Babylonian calendar was a kind of mix between solar and lunar calendars. It was based on the accidental fact that 235 lunar months (235·29.5306 days = 6939.691 days) is approximately equal to 19 solar years (19·365.2422 = 6939.602 days). This calendar lost about 0.089·100/19 = 0.47 days/century to the solar century, which is less than the Julian calendar (0.78 days/century) but more than the Gregorian calendar (0.03 days/century). Moreover, the length of year was jumping around in a fixed pattern during this 19-year cycle, because 1 lunar month had to be added to 7 out of the 19 years. The calendar was periodicaly gaining on and falling behind the Sun and it was never more than about 15 days (half a month) out of step with the Sun.

Moslem calendar, on the other hand, is strictly a lunar calendar. It is based on the accidental fact that 30 lunar years (12 lunar month each) almost exactly equal to an integer number of days: 30·12·29.5306 = 10631.016 days. Compare this with 30 lunar calendar years, where the length of a calendar month alternates between 29 and 30 days, for 29.5 days on the average. 30 lunar calendar years equal to 30·12·29.5 = 10620 days, which is just 11 days short of the 30 true lunar years. Again, these 11 days are scattered through the 30 lunar calendar years in a fixed pattern. The calendar gains 0.016·100/30 = 0.053 days to a lunar century (approximately 97 solar years). The Gregorian calendar with a loss of 0.03 days/century is still better than that.

You might like to google for it, perhaps including Omar Khayyam in the search terms, since he is popularly supposed to have invented it.

I'm currently holidaying in the US, so don't have my reference books with me, so can't add much more now.

Persian calendar
The modern Persian calendar uses quite complicated leap year rules, defining a 2820-year cycle with 683 leap years, which results a in mean length of a year of 365 683/2820 = 365,2422 days. Considering the length of the tropical year as being constant, the remaining error would amount to a day in more than 2 million years.

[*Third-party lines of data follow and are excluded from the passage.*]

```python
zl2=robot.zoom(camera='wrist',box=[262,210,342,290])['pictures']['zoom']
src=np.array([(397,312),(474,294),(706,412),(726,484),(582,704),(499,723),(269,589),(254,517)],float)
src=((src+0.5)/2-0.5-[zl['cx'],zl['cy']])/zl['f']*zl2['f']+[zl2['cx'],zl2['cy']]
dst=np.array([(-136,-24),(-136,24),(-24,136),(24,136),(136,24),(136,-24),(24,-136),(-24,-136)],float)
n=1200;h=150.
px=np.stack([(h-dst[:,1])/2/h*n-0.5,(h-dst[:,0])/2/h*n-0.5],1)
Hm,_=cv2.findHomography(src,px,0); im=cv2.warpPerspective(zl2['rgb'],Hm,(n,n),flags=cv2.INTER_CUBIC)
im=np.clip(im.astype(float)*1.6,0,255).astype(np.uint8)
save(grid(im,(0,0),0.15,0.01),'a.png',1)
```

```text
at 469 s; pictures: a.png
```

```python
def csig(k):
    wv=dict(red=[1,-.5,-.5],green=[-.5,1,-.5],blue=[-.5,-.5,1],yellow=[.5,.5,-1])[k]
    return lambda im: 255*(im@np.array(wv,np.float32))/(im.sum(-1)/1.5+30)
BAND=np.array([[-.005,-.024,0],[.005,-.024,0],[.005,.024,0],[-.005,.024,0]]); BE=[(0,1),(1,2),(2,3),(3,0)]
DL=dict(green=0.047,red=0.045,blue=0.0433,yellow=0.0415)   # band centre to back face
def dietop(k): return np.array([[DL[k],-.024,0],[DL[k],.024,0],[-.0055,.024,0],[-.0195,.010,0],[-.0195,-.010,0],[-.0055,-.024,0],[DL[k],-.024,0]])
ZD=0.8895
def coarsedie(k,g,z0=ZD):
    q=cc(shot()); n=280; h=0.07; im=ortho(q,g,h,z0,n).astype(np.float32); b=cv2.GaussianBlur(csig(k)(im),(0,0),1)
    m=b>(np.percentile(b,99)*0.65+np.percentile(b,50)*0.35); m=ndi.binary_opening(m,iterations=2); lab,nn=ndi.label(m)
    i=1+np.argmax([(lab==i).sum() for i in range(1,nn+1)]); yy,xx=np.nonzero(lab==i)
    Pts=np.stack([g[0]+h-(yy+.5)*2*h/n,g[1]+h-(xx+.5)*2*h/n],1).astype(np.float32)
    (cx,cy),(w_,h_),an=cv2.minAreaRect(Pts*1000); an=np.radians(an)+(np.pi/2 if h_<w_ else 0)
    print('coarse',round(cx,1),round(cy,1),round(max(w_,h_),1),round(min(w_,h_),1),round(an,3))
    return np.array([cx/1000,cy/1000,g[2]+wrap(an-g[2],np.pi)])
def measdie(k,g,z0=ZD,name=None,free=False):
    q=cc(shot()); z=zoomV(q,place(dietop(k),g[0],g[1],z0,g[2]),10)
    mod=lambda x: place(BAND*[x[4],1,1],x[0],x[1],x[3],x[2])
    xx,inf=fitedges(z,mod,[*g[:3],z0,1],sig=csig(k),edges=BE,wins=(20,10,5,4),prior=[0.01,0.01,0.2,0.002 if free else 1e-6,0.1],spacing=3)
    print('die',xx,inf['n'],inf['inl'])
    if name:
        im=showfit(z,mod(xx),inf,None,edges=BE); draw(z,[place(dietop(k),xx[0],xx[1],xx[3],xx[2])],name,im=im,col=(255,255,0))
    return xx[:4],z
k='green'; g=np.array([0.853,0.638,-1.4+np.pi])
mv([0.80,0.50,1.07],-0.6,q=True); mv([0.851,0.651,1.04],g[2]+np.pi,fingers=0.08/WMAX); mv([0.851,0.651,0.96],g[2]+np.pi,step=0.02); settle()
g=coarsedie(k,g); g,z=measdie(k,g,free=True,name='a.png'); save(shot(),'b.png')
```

The 2820-year cycle is divided into 21 subcycles of 128 years each, and a 132-year subcycle at the end of each 2820-year cycle. A 128-year subcycle consists of a 29-year sub-subcycle, followed by 3 sub-subcycles of 33 years each. Finally, the 132-year subcycle consists of one sub-subcycle of 29 years, followed by two 33-year sub-subcycles and a final sub-subcycle of 37 years.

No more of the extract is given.